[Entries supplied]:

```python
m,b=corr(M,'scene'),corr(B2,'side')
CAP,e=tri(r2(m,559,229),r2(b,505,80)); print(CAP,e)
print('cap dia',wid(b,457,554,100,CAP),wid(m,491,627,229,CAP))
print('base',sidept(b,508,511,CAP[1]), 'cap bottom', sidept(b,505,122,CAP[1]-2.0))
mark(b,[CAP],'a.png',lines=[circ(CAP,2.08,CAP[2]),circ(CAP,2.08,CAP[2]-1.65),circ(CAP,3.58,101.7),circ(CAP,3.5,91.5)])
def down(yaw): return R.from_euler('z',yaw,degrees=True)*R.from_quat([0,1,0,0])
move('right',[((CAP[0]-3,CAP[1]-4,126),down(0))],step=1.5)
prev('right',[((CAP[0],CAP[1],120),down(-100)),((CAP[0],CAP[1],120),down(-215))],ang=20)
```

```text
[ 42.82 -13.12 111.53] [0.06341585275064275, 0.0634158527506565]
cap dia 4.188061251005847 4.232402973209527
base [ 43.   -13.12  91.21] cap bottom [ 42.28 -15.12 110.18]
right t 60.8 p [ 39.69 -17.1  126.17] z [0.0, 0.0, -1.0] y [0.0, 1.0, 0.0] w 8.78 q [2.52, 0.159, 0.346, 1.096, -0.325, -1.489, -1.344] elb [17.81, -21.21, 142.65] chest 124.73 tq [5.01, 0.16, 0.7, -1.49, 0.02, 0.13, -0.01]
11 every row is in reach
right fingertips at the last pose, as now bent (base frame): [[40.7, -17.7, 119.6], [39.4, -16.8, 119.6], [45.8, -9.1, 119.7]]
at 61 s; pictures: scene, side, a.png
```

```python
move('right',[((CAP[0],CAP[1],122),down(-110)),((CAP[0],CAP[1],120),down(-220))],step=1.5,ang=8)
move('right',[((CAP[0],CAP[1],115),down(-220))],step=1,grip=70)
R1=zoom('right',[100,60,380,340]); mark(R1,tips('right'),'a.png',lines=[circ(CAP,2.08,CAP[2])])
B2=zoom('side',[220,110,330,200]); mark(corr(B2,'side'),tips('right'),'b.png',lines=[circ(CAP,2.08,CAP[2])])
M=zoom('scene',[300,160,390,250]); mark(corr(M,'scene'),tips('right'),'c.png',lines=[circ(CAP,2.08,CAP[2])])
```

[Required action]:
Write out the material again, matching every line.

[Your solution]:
```python
m,b=corr(M,'scene'),corr(B2,'side')
CAP,e=tri(r2(m,559,229),r2(b,505,80)); print(CAP,e)
print('cap dia',wid(b,457,554,100,CAP),wid(m,491,627,229,CAP))
print('base',sidept(b,508,511,CAP[1]), 'cap bottom', sidept(b,505,122,CAP[1]-2.0))
mark(b,[CAP],'a.png',lines=[circ(CAP,2.08,CAP[2]),circ(CAP,2.08,CAP[2]-1.65),circ(CAP,3.58,101.7),circ(CAP,3.5,91.5)])
def down(yaw): return R.from_euler('z',yaw,degrees=True)*R.from_quat([0,1,0,0])
move('right',[((CAP[0]-3,CAP[1]-4,126),down(0))],step=1.5)
prev('right',[((CAP[0],CAP[1],120),down(-100)),((CAP[0],CAP[1],120),down(-215))],ang=20)
```

```text
[ 42.82 -13.12 111.53] [0.06341585275064275, 0.0634158527506565]
cap dia 4.188061251005847 4.232402973209527
base [ 43.   -13.12  91.21] cap bottom [ 42.28 -15.12 110.18]
right t 60.8 p [ 39.69 -17.1  126.17] z [0.0, 0.0, -1.0] y [0.0, 1.0, 0.0] w 8.78 q [2.52, 0.159, 0.346, 1.096, -0.325, -1.489, -1.344] elb [17.81, -21.21, 142.65] chest 124.73 tq [5.01, 0.16, 0.7, -1.49, 0.02, 0.13, -0.01]
11 every row is in reach
right fingertips at the last pose, as now bent (base frame): [[40.7, -17.7, 119.6], [39.4, -16.8, 119.6], [45.8, -9.1, 119.7]]
at 61 s; pictures: scene, side, a.png
```

```python
move('right',[((CAP[0],CAP[1],122),down(-110)),((CAP[0],CAP[1],120),down(-220))],step=1.5,ang=8)
move('right',[((CAP[0],CAP[1],115),down(-220))],step=1,grip=70)
R1=zoom('right',[100,60,380,340]); mark(R1,tips('right'),'a.png',lines=[circ(CAP,2.08,CAP[2])])
B2=zoom('side',[220,110,330,200]); mark(corr(B2,'side'),tips('right'),'b.png',lines=[circ(CAP,2.08,CAP[2])])
M=zoom('scene',[300,160,390,250]); mark(corr(M,'scene'),tips('right'),'c.png',lines=[circ(CAP,2.08,CAP[2])])
```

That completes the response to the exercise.